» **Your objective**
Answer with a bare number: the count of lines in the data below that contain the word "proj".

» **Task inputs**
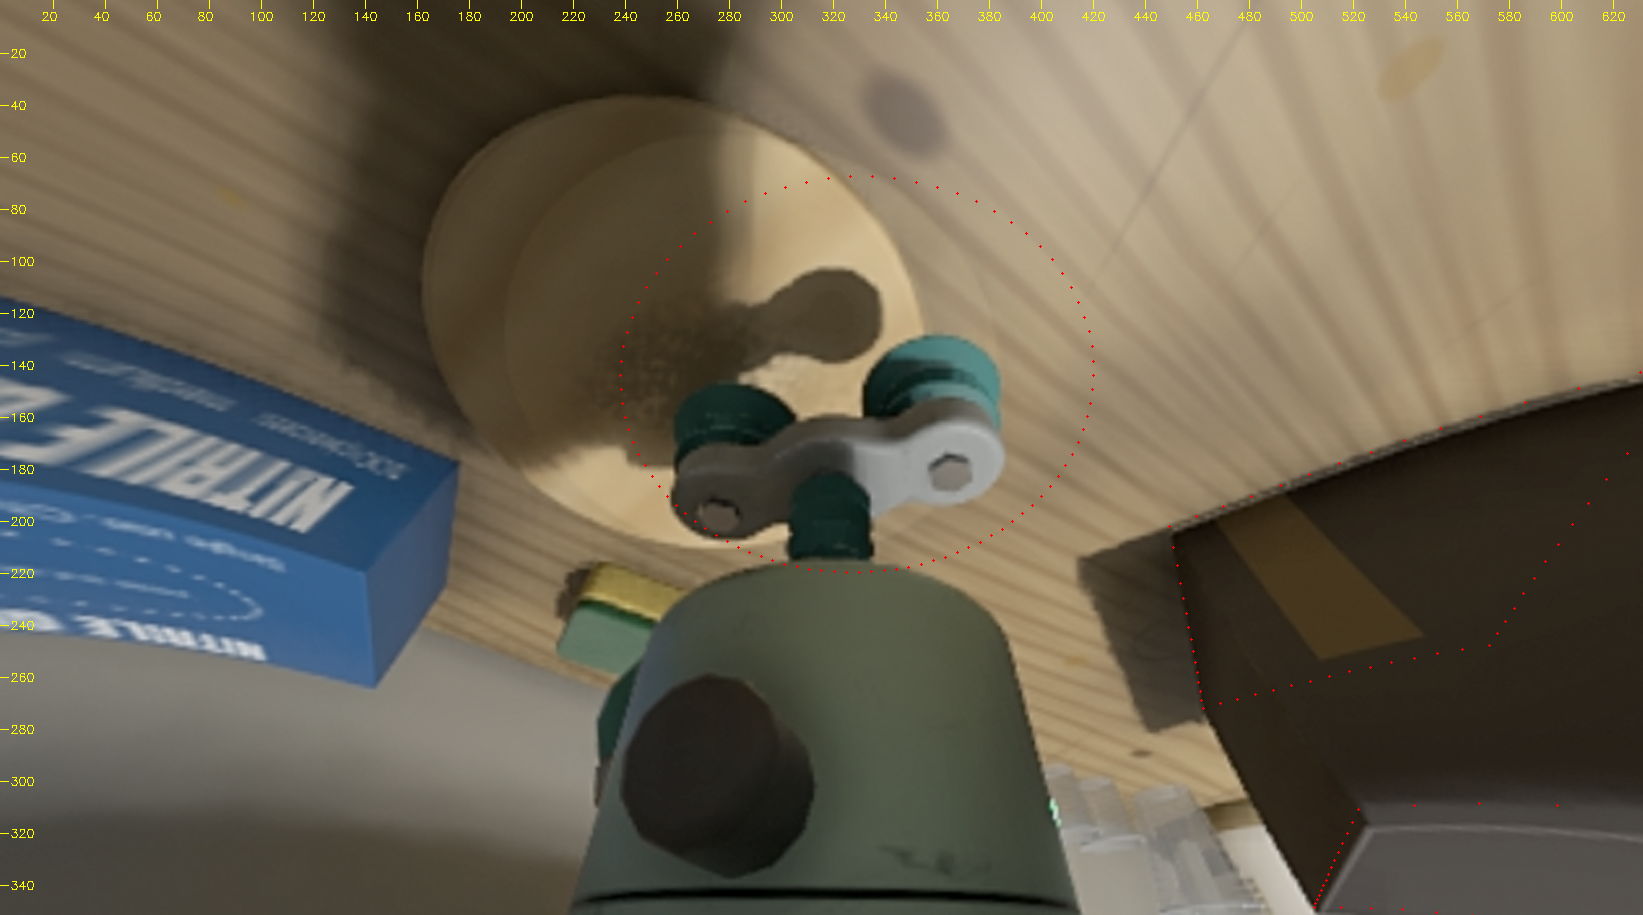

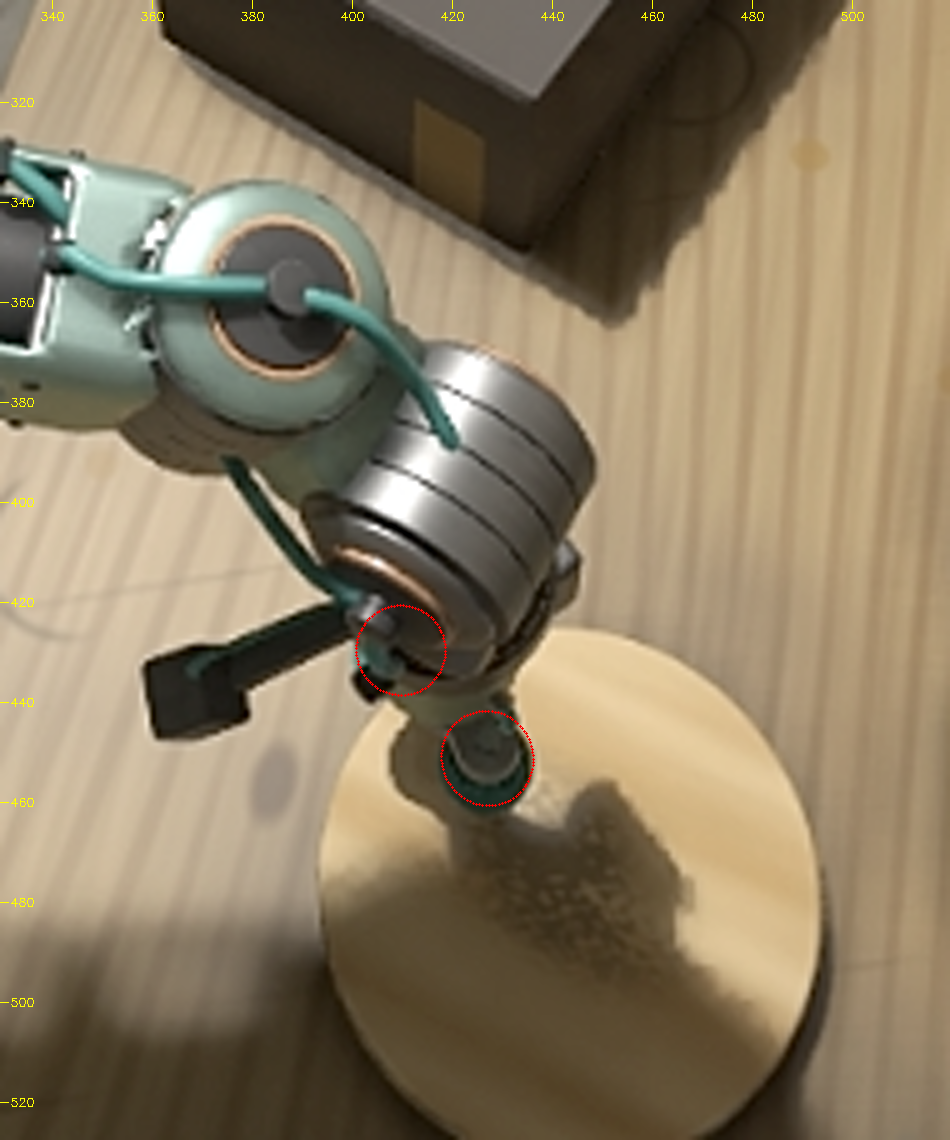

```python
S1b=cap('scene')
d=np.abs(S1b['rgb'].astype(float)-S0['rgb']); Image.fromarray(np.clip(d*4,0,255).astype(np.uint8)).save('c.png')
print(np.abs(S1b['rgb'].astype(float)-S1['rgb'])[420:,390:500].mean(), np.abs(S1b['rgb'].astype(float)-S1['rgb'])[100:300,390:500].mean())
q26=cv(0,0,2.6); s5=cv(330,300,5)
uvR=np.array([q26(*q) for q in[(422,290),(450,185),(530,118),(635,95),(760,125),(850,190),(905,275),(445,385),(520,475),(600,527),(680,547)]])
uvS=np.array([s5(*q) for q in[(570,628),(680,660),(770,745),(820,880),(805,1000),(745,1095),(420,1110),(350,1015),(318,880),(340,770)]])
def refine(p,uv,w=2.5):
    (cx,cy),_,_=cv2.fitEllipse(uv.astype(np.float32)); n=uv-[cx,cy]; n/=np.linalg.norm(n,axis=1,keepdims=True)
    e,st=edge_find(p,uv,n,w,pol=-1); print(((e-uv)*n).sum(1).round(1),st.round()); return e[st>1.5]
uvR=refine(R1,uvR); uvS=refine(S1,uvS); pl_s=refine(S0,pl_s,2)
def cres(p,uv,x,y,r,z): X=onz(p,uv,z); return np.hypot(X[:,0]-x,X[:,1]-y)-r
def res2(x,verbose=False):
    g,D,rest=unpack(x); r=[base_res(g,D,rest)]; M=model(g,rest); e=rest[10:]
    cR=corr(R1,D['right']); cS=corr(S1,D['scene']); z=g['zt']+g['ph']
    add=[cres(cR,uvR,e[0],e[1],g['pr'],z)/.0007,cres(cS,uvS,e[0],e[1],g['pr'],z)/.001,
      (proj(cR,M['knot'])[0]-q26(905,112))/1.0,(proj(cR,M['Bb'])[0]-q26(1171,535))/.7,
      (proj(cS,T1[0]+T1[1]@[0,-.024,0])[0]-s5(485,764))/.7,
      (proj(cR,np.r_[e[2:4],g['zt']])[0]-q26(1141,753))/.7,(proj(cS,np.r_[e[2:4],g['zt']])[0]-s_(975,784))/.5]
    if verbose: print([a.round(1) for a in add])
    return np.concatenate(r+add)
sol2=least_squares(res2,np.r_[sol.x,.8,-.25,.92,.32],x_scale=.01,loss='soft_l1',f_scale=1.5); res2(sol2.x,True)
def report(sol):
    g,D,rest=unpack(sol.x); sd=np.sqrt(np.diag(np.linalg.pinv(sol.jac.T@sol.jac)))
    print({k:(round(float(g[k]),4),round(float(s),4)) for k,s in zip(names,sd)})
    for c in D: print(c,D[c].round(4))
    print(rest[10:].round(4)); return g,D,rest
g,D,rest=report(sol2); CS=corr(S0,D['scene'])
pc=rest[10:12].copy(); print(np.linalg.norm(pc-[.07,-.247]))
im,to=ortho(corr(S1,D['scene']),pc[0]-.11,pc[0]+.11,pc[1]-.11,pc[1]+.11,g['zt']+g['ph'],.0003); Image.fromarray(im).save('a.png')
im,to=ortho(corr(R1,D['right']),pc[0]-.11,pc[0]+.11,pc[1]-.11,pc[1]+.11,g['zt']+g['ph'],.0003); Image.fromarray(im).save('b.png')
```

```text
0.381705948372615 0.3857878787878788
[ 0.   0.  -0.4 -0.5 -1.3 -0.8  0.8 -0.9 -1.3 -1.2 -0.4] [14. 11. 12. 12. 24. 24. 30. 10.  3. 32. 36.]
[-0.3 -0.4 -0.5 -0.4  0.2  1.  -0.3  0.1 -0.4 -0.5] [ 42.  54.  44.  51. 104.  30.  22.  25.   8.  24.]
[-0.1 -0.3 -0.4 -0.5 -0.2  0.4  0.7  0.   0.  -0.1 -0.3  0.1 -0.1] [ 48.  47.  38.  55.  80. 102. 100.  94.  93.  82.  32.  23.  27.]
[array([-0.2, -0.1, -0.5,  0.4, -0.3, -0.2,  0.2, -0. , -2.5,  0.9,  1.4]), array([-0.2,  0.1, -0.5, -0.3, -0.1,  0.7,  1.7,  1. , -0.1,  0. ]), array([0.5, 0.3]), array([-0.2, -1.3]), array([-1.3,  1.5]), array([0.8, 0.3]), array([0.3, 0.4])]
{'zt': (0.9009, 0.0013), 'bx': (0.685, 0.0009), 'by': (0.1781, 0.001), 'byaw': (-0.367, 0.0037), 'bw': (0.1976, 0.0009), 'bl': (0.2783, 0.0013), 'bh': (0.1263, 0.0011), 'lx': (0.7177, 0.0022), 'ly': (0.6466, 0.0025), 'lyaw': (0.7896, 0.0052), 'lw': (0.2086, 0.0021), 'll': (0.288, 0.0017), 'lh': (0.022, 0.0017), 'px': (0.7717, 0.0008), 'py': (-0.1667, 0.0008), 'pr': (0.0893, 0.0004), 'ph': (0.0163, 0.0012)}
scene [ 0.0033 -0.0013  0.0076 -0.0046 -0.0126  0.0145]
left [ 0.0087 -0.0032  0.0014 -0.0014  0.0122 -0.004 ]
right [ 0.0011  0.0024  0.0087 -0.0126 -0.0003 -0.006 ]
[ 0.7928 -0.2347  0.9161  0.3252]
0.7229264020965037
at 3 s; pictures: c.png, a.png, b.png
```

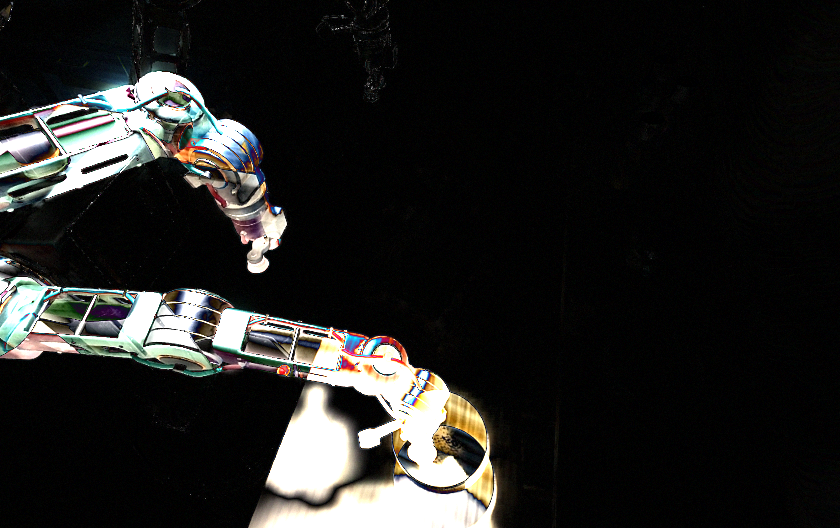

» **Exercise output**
3